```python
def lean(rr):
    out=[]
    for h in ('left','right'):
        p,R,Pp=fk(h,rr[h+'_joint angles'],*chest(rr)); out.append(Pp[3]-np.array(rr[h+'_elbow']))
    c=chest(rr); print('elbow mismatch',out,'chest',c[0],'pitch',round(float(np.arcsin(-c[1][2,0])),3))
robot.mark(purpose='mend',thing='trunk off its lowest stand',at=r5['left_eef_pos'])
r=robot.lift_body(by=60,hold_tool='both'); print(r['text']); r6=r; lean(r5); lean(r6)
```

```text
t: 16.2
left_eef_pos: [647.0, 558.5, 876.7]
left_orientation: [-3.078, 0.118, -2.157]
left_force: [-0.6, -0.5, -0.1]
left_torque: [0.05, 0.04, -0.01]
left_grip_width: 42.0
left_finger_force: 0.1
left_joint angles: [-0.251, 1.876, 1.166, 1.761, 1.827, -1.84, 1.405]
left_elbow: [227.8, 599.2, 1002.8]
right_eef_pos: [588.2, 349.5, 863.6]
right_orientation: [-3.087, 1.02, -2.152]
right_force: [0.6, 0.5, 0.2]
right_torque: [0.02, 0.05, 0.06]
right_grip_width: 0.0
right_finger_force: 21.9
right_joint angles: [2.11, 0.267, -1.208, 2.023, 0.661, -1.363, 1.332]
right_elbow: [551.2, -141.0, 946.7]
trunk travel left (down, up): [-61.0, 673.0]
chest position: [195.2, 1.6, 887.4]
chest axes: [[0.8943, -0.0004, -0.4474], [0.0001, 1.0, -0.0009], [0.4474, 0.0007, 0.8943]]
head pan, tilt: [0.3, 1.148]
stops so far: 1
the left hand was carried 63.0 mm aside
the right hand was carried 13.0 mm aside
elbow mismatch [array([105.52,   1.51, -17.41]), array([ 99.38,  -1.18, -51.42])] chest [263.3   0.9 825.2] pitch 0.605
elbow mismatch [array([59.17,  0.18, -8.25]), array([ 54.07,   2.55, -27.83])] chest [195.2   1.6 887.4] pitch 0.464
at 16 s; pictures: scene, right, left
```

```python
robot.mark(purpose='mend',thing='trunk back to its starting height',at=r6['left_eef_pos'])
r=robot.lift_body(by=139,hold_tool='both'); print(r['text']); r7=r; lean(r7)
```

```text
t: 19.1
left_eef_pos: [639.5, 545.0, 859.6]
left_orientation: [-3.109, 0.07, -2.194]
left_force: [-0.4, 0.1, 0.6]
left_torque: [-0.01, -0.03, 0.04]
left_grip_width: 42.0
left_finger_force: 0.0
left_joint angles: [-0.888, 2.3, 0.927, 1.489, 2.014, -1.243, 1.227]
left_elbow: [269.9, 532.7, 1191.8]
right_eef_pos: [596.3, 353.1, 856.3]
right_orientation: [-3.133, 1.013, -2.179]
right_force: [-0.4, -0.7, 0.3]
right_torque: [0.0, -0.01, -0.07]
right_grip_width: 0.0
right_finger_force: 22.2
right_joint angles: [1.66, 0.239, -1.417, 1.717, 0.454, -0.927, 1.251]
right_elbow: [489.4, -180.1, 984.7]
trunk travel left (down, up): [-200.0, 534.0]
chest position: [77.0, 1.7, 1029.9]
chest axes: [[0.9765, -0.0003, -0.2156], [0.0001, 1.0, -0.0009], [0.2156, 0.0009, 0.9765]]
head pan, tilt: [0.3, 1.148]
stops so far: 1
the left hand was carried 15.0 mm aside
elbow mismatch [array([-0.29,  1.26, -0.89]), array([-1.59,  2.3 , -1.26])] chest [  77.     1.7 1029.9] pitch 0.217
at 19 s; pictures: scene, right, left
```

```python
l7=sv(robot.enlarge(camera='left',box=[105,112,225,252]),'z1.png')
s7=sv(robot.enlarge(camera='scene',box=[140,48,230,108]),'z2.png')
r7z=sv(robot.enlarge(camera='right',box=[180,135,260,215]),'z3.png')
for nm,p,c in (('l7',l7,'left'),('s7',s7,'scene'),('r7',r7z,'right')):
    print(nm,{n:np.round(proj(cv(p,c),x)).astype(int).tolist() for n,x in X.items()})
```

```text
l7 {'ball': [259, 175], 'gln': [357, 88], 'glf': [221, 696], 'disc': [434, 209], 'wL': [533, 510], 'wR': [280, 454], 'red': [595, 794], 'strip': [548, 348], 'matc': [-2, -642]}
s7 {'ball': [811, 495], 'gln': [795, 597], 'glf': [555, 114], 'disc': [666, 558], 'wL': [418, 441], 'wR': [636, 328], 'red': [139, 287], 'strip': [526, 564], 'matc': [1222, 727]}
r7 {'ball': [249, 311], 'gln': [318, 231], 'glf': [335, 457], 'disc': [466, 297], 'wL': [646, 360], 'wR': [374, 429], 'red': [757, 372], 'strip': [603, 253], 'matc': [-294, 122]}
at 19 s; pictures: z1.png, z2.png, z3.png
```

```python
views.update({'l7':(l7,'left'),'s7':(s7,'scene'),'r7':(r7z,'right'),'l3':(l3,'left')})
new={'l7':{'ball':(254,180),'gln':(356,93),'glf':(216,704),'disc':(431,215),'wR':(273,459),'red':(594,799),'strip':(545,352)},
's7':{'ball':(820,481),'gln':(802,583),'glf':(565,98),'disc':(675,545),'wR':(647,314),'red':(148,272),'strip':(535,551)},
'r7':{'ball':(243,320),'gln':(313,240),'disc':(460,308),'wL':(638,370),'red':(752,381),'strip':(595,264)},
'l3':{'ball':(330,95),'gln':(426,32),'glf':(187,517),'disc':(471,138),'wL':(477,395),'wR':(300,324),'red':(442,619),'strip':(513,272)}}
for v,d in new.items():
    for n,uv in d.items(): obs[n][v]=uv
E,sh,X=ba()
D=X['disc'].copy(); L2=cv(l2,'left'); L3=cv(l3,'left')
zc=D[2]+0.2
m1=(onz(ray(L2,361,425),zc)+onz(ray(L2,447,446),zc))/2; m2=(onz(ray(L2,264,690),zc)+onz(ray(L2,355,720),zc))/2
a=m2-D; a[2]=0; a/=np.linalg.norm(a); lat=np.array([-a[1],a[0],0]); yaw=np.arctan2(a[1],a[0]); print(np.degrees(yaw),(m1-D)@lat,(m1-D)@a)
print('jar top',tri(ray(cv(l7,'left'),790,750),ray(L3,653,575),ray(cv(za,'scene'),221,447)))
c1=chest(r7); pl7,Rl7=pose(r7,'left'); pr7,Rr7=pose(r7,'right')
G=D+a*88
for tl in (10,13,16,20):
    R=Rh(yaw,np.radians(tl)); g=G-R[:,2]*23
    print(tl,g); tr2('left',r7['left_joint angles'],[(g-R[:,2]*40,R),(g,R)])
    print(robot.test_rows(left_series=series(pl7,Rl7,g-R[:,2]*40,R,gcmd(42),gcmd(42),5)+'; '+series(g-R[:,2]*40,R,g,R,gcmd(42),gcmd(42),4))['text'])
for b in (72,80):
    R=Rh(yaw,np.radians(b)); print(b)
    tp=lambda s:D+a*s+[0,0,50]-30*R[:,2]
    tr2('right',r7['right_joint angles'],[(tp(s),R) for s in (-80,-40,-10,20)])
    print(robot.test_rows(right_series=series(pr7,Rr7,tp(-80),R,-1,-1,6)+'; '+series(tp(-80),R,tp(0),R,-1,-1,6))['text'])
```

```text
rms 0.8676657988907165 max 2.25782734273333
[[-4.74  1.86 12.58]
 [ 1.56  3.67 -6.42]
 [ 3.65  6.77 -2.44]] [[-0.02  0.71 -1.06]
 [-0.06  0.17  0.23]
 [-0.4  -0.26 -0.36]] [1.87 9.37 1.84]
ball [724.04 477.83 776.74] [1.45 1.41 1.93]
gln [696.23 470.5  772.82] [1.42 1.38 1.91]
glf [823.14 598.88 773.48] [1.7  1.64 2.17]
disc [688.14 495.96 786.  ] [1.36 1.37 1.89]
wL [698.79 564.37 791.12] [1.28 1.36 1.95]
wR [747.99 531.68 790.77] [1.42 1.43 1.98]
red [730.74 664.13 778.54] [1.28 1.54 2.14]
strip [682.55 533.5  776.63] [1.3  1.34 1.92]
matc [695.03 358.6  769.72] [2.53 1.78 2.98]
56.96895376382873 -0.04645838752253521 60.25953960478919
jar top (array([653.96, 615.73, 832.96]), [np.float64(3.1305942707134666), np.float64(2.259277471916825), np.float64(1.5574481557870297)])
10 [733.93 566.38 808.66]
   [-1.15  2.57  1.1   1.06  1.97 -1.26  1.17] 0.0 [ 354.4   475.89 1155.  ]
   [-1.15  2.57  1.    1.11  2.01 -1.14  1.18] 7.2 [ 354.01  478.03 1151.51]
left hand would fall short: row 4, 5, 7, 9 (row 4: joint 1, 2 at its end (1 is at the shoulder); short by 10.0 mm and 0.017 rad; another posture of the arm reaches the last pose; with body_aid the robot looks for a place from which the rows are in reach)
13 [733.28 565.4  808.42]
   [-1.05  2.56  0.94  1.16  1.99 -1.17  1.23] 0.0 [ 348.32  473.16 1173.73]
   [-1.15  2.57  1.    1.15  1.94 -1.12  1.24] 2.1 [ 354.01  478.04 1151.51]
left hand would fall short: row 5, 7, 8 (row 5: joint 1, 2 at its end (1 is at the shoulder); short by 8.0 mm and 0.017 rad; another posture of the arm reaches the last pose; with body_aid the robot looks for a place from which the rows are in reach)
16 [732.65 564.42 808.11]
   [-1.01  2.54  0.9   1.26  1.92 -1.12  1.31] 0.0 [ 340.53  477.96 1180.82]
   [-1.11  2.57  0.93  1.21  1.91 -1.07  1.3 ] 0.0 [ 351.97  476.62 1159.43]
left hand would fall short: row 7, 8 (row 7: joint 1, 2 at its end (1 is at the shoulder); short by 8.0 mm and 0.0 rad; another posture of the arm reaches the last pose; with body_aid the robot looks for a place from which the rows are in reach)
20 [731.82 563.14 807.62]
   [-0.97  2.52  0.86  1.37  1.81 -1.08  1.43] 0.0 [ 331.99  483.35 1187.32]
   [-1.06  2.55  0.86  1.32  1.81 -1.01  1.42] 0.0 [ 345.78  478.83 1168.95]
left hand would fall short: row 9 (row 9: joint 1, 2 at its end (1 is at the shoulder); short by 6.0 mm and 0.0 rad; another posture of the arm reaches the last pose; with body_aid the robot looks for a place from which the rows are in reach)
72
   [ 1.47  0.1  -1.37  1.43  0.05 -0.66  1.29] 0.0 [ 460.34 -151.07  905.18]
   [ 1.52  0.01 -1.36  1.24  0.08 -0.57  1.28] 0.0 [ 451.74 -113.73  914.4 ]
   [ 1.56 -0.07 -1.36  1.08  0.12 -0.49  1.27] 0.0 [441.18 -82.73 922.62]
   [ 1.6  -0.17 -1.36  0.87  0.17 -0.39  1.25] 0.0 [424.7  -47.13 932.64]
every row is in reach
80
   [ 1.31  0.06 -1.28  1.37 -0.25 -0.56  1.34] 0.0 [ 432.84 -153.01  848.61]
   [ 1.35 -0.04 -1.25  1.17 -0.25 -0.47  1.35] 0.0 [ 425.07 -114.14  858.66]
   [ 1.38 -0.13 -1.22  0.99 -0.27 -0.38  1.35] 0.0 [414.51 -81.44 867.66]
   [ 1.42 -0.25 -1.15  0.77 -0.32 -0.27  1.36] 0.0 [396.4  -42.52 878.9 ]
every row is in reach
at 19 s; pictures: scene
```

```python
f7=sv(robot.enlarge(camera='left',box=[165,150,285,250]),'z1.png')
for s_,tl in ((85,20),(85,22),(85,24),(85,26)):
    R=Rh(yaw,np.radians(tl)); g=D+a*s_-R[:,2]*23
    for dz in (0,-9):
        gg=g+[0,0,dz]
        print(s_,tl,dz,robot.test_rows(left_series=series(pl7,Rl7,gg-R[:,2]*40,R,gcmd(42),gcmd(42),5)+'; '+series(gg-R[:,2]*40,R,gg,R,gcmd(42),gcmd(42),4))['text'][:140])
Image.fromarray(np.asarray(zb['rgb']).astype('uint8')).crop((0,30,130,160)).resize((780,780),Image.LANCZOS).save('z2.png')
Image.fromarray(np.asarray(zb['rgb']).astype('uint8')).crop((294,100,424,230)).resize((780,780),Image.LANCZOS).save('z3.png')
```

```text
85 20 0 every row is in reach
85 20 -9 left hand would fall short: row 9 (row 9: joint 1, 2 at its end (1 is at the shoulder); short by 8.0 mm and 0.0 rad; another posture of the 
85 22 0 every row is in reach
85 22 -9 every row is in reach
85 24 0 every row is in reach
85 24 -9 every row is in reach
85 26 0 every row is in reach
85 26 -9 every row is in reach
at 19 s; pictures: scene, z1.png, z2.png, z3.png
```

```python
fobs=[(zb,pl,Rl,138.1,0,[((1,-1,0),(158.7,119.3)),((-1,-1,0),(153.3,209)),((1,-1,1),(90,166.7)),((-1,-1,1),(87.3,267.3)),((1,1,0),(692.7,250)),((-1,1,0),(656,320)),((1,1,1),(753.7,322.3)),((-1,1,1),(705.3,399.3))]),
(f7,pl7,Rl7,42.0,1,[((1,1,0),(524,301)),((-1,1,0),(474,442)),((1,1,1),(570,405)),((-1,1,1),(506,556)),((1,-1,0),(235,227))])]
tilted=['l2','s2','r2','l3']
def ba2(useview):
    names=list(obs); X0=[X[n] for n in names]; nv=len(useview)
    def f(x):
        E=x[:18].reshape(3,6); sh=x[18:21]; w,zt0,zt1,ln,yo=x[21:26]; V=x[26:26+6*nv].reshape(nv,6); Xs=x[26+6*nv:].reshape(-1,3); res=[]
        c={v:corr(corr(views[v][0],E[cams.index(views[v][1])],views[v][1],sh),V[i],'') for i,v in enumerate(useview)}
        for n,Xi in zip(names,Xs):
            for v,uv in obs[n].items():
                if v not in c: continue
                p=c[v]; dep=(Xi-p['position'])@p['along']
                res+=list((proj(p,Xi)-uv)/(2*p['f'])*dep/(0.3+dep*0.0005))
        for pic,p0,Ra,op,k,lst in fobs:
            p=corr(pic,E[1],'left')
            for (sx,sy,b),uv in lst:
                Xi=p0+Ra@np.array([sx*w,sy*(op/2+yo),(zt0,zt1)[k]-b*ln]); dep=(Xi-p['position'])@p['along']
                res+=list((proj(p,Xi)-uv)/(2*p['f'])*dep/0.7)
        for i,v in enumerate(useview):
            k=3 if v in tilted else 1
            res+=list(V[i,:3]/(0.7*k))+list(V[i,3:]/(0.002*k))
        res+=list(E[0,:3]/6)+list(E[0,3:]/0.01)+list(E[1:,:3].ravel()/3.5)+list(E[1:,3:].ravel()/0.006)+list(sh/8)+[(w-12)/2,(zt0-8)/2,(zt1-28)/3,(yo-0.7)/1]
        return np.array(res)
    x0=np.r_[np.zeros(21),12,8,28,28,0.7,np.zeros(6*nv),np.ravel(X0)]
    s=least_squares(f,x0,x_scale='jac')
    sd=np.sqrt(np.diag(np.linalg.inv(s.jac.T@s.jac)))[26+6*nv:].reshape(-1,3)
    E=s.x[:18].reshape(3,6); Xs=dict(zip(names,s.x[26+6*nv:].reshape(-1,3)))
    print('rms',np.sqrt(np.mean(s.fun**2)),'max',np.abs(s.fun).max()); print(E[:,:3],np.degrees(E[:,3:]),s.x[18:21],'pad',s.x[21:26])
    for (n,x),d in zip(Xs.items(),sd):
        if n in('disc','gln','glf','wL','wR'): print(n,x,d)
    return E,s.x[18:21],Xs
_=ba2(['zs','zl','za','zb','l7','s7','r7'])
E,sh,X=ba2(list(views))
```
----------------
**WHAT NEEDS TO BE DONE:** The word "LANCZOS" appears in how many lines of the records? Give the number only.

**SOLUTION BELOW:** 2